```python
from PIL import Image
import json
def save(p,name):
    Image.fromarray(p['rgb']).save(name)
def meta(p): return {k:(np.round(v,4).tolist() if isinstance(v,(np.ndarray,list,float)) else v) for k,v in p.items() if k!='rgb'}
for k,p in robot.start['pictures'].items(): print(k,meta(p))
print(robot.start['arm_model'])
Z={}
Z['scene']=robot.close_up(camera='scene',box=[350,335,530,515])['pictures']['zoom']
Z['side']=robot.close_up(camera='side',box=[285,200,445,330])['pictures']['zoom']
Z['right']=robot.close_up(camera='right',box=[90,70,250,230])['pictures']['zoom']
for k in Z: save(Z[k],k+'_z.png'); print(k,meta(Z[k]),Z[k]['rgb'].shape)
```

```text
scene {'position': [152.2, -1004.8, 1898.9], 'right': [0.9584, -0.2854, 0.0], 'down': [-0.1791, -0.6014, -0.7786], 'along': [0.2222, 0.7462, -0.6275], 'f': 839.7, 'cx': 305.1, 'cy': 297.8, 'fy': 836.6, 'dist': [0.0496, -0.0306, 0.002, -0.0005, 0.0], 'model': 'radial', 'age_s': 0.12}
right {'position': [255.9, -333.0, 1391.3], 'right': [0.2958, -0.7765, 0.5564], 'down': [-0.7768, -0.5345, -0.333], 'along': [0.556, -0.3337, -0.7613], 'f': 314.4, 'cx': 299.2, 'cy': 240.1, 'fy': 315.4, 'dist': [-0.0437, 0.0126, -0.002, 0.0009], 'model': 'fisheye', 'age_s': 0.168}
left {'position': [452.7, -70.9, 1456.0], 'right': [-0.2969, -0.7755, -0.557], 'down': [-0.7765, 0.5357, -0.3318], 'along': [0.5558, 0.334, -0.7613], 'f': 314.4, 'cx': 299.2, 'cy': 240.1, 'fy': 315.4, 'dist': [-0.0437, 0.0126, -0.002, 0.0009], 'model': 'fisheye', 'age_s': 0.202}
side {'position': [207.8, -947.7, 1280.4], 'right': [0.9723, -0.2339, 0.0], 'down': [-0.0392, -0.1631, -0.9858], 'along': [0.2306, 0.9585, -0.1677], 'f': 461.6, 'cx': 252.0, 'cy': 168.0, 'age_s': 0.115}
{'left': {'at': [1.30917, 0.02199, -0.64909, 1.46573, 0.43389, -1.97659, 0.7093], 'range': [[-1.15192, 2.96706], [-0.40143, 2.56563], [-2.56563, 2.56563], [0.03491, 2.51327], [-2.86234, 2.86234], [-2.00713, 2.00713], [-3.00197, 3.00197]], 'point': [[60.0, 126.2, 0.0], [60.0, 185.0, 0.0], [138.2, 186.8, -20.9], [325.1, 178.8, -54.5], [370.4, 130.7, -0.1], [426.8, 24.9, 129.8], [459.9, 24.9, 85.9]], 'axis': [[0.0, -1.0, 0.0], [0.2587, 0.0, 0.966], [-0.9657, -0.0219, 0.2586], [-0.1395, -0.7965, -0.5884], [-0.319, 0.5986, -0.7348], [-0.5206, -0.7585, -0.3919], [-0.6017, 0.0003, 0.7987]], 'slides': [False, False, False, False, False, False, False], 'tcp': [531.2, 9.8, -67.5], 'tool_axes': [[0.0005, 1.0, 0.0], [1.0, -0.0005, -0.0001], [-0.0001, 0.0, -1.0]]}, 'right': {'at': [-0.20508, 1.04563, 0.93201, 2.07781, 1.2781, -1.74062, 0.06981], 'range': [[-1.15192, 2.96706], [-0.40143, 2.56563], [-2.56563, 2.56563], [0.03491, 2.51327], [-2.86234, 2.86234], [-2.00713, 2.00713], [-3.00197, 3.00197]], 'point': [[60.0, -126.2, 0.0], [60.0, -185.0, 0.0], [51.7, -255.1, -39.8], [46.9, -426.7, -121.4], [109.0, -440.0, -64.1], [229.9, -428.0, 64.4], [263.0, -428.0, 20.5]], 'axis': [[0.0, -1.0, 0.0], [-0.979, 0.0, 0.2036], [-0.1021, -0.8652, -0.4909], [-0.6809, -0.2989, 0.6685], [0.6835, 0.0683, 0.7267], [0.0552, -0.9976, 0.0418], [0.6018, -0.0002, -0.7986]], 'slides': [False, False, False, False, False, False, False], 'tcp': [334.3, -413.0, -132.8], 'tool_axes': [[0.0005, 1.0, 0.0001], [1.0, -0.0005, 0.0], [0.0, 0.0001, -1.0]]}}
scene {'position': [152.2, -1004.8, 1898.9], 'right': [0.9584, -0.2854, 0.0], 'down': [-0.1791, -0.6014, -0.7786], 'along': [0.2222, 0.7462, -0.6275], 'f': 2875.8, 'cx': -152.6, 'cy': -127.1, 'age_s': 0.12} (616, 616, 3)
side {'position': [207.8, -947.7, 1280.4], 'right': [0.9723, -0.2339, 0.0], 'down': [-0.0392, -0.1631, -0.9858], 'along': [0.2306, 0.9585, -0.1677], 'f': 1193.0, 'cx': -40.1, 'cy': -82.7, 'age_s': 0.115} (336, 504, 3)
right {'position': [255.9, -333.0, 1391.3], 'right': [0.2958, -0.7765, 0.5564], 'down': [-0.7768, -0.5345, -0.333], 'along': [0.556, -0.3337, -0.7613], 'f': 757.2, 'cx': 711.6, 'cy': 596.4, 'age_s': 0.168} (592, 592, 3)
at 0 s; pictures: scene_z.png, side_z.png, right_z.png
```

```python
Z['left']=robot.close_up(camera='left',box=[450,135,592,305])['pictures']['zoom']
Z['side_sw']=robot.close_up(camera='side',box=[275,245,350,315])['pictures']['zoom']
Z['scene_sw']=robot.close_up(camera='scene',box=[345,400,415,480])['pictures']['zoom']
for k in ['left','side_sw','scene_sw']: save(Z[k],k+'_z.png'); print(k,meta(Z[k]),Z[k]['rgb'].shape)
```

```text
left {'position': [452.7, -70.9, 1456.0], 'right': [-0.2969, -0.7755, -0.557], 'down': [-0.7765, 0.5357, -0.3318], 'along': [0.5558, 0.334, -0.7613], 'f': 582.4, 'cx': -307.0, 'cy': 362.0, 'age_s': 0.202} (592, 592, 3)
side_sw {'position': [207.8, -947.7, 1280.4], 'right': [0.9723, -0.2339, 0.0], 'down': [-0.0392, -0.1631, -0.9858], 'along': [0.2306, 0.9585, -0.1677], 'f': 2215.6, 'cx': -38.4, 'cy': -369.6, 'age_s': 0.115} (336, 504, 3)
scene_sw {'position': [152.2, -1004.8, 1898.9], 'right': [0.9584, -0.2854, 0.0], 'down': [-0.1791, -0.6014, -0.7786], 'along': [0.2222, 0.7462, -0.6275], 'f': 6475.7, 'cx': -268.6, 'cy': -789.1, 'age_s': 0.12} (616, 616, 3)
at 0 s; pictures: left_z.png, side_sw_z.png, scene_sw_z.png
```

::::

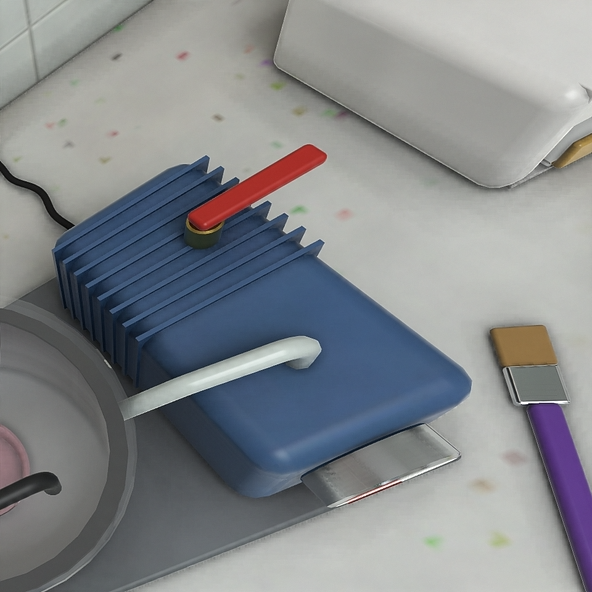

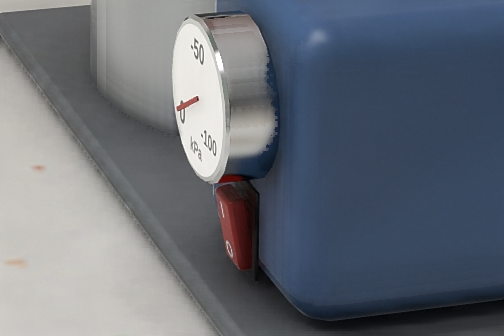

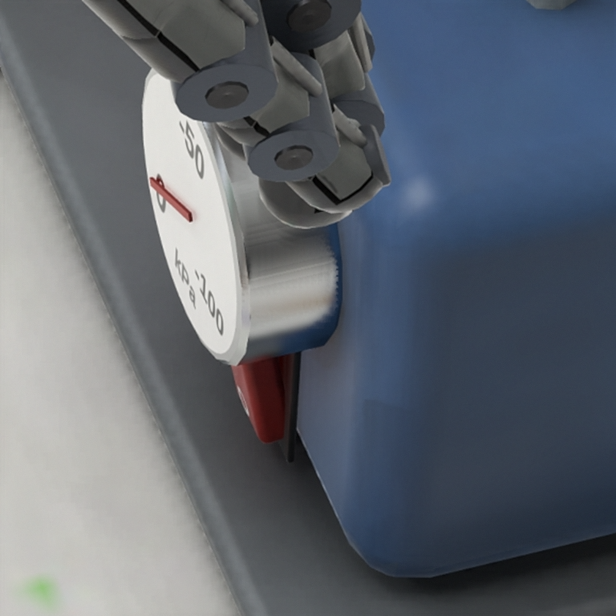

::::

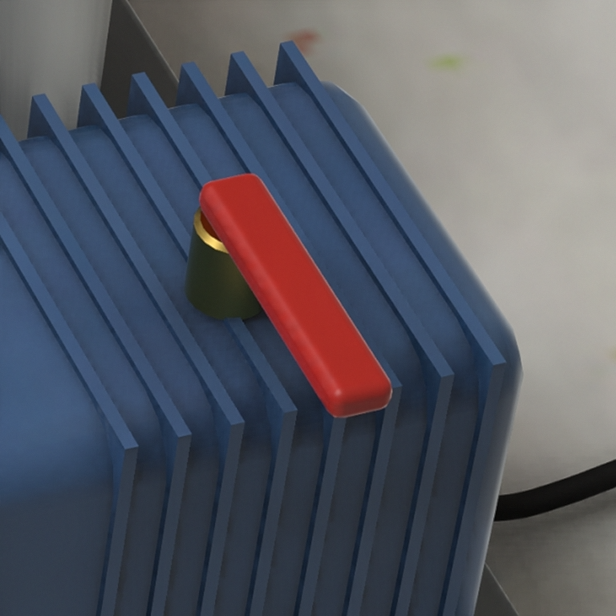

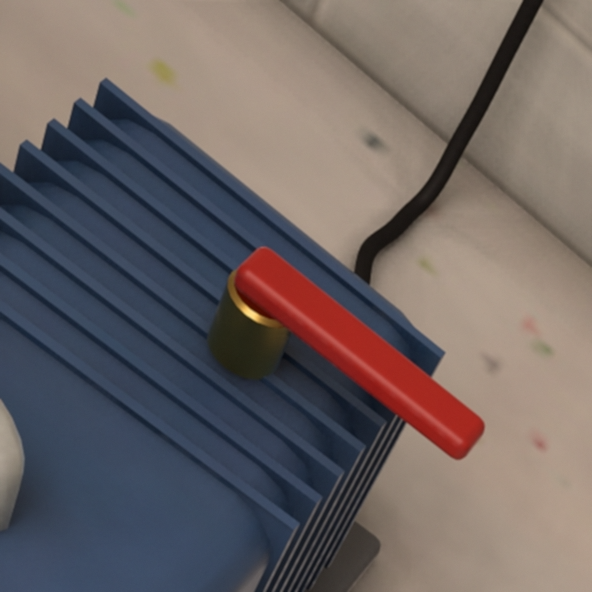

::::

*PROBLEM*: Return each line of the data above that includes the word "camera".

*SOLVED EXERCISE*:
Z['scene']=robot.close_up(camera='scene',box=[350,335,530,515])['pictures']['zoom']
Z['side']=robot.close_up(camera='side',box=[285,200,445,330])['pictures']['zoom']
Z['right']=robot.close_up(camera='right',box=[90,70,250,230])['pictures']['zoom']
Z['left']=robot.close_up(camera='left',box=[450,135,592,305])['pictures']['zoom']
Z['side_sw']=robot.close_up(camera='side',box=[275,245,350,315])['pictures']['zoom']
Z['scene_sw']=robot.close_up(camera='scene',box=[345,400,415,480])['pictures']['zoom']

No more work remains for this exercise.